In a recent study published in Monthly Notices of the Royal Astronomical Society, Dr. MEI Zhixing from Yunnan Observatories of the Chinese Academy of Sciences and his colleagues presented a high-resolution 3D magnetohydrodynamics (MHD) numerical simulation to investigate bimodality nature of the extreme ultraviolet (EUV) disturbances in the corona during eruption of the solar prominence/filament.

Research on EUV disturbances during the solar eruption has been going on for more than two decades. At present, the researchers tend to accept a so-called bimodality interpretation that the EUV disturbances have both wave and non-wave components. The wave component is fast magneto-acoustic shock (FS) in front of the eruptive magnetic structure, and the non-wave component is associated with the coronal mass ejection (CME) bubble structure.

The 3D MHD numerical simulation carried out in this study was based on the flux-rope model of the prominence/filament eruption. The corresponding synthetic image of Solar Dynamics Observatory/Atmospheric Imaging Assembly (SDO / AIA) of the numerical results was obtained, so that the researchers can directly compare their numerical results with the observation datum. The results enrich the bimodality interpretation.

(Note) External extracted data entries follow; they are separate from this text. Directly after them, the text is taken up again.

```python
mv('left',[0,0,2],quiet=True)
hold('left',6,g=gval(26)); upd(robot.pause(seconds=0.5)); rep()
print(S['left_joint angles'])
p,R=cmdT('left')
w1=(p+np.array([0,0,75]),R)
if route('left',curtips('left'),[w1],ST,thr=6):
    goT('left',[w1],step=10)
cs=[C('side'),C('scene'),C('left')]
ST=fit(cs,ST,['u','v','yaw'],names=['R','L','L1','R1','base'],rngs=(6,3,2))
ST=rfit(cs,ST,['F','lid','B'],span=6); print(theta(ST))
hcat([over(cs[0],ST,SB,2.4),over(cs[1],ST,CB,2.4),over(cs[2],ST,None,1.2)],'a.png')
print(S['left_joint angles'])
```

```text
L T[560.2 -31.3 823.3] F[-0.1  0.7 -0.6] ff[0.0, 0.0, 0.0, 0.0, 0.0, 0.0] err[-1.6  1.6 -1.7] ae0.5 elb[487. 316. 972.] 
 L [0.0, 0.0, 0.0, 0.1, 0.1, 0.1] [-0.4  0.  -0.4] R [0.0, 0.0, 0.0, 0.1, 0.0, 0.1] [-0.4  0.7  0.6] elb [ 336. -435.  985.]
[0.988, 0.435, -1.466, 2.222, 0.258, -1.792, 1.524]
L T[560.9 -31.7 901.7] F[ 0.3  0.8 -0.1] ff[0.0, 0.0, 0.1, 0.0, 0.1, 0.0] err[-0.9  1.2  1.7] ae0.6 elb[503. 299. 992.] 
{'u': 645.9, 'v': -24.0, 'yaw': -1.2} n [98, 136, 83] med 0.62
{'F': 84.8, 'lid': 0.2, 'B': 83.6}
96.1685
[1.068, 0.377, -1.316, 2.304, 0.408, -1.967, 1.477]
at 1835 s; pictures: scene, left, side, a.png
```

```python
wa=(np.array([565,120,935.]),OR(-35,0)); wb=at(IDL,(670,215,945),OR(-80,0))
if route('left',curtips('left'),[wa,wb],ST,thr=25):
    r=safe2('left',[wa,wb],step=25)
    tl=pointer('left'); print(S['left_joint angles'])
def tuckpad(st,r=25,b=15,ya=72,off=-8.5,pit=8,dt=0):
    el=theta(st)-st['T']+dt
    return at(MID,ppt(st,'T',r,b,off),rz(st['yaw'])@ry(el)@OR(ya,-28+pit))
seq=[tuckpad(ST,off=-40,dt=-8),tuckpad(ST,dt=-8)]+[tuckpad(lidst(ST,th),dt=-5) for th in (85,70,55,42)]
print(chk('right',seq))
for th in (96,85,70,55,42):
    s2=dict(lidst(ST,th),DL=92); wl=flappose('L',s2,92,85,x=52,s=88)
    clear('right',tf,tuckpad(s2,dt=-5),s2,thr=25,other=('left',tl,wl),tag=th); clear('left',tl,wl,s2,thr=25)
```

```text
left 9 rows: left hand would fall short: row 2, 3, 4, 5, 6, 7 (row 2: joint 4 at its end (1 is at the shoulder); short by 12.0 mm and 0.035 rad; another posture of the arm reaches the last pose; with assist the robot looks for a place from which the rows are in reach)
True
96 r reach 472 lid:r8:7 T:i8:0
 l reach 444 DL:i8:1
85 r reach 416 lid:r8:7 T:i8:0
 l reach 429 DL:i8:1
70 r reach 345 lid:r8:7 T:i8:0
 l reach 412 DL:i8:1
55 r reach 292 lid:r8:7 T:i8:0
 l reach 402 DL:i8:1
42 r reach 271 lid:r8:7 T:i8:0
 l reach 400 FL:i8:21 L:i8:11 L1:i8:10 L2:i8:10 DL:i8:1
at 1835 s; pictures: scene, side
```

In the synthetic AIA image, the researchers observed the heating of the bright fast-mode shock (FS) hemispherical front and the behind prominence/filament material. Between the prominence and the FS, a dark dimming region appeared. During the evolution process, the magnetic structure of the prominence continued to expand, its brightness continued to decay, and eventually disappeared in the dark area.

When observing this process from the edge of the solar surface, the synthetic image of the EUV disturbance supports the bimodality interpretation of the EUV disturbances. However, when observing the above process near the center of the sun, the synthetic image does not support this interpretation, because the shape of the bright prominence does not have the typical quasi-circular features.

In addition, looking from the side of the CME, they also identified the slow mode shock, velocity vortex and echo of the fast mode shock in the velocity distribution. Among them, the slow mode shock is related to a three-dimensional velocity separatrix.

However, these details in velocity distribution belong to the fine structure of the magnetic field configuration during the solar eruption, so that solar physicists cannot recognize them in the current observational datum, because the technical level and resolution of the observations are not enough.

The researchers are looking forward to high-resolution observations that can help verify these details.